Thomas Cech

Mechanism of Functional RNPs: Telomerase and lncRNPs

After their discovery of self-splicing RNA and RNA catalysis (1982), the Cech Lab studied the mechanism of catalytic RNAs (ribozymes) at both the chemical and the biological levels.  This work integrated enzymology, biophysics, chemical synthesis, molecular biology and genetics, and culminated with the determination of crystal structures of a large ribozyme domain and of entire active ribozymes.  As a result of this and other work, we now have a reasonable understanding of how ribonucleotides can form active sites for biological catalysis.

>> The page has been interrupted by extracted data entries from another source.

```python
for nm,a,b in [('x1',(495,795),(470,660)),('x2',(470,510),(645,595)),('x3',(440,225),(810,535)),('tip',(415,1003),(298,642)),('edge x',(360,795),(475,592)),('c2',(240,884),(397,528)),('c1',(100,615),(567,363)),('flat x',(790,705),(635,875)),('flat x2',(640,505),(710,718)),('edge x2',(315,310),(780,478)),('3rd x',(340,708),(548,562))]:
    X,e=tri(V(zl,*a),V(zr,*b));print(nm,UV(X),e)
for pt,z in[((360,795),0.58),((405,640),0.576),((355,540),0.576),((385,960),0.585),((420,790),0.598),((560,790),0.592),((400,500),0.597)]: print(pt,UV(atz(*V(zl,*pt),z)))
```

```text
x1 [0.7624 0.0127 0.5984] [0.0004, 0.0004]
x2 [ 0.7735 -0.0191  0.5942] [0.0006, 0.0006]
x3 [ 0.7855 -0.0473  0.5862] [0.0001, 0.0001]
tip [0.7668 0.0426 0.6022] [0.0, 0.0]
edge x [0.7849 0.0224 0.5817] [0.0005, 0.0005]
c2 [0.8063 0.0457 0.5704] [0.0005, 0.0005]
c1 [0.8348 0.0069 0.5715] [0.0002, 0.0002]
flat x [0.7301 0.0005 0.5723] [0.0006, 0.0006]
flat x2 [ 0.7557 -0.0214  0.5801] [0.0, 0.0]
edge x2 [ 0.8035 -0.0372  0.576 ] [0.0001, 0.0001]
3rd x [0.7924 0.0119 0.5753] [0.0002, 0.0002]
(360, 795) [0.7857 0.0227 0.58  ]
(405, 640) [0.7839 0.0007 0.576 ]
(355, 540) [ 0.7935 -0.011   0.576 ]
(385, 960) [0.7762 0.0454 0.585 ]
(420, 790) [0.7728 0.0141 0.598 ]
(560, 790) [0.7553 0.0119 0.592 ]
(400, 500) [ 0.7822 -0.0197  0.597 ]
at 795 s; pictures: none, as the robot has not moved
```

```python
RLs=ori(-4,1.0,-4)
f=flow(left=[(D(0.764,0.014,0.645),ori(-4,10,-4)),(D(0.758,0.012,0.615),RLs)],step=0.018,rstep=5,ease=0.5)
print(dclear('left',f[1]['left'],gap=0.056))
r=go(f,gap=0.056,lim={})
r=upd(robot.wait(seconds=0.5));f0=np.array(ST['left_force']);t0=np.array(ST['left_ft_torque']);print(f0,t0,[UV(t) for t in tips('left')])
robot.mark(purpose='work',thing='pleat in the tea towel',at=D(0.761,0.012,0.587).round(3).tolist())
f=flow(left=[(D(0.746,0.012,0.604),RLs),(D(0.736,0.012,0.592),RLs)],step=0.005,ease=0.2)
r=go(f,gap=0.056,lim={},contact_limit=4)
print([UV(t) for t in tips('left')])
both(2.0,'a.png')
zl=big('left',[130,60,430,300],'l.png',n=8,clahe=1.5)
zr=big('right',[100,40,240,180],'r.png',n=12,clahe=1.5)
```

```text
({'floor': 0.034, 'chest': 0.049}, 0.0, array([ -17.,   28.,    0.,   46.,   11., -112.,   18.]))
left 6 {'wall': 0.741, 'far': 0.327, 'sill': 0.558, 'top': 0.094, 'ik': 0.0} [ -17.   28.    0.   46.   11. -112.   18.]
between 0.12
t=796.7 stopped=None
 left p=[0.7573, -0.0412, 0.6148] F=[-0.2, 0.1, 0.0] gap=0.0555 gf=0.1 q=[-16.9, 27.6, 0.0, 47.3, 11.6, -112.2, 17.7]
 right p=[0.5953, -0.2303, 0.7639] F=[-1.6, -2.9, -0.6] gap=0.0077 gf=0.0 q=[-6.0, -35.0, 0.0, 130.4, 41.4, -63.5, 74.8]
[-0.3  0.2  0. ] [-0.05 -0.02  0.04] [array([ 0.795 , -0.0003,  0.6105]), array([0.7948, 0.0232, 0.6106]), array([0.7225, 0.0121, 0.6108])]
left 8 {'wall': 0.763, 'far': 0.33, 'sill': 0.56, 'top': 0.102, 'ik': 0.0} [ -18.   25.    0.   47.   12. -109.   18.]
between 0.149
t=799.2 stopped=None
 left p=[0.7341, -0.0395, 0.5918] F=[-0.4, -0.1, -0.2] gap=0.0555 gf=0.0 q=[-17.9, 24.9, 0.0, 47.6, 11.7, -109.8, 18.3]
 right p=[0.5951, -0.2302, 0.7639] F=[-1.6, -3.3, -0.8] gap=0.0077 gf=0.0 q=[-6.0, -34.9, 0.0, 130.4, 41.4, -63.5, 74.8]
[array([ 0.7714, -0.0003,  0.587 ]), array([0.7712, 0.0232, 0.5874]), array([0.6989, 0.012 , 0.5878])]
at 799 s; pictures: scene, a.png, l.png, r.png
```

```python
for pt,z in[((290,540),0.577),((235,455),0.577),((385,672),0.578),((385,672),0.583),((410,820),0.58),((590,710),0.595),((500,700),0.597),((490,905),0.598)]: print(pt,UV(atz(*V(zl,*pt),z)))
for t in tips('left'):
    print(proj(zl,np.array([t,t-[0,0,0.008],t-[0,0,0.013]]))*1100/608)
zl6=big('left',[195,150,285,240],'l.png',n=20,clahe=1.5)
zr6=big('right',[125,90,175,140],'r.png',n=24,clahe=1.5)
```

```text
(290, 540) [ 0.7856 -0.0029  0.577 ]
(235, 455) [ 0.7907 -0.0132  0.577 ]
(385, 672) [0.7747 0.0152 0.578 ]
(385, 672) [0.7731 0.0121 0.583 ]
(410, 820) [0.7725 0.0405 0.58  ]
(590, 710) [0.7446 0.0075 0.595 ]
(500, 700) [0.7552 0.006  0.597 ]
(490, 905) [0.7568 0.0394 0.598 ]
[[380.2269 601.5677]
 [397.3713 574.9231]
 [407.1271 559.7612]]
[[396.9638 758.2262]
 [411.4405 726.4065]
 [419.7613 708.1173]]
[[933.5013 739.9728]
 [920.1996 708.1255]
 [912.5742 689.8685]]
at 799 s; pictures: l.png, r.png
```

Starting in 1997 with their discovery of TERT (Telomerase Reverse Transcriptase), the Cech Lab has increasingly turned its attention to the RNP (ribonucleoprotein) world.  They defined functions for different domains of the TERT protein and of the telomerase RNA subunit in budding yeast, fission yeast, and Tetrahymena, and they investigated the functions of additional regulatory subunits.  At the same time, their finding of the telomere end-binding protein POT1 (protection of telomeres 1) led to determination of the molecular structure of this protein bound to single-stranded telomeric DNA.  Recent research has addressed the question of how telomeric DNA-binding proteins recruit human telomerase in cells, using CRISPR genome editing and single-molecule live-cell imaging. At the same time, the lab has interrogated the mechanisms by which a promoter mutation in the TERT gene activates telomerase to promote cancer cell proliferation.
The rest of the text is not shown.